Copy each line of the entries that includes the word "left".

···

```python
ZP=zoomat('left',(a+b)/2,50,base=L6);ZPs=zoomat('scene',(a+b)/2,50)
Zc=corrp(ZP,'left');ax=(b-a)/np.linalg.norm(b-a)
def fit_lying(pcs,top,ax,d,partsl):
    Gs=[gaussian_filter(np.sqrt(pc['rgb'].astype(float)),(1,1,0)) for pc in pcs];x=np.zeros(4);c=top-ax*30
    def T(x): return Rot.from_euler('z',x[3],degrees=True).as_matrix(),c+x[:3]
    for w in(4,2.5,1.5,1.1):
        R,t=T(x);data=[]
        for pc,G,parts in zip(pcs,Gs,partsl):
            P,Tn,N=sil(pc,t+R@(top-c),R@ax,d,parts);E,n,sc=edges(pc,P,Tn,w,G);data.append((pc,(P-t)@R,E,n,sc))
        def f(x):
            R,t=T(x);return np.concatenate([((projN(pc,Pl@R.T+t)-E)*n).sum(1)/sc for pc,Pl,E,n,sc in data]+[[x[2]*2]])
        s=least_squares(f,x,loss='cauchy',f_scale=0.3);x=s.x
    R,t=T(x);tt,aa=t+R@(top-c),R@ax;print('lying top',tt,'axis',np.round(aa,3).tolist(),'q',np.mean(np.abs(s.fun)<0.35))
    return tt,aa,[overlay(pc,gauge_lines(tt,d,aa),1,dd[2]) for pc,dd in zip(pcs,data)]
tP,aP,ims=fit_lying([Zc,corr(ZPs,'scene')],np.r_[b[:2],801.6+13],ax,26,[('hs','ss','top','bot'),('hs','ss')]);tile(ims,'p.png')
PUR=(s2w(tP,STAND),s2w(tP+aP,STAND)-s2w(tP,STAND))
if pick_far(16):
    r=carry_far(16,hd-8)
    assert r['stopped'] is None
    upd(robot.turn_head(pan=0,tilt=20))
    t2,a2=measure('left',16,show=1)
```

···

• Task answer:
ZP=zoomat('left',(a+b)/2,50,base=L6);ZPs=zoomat('scene',(a+b)/2,50)
Zc=corrp(ZP,'left');ax=(b-a)/np.linalg.norm(b-a)
    t2,a2=measure('left',16,show=1)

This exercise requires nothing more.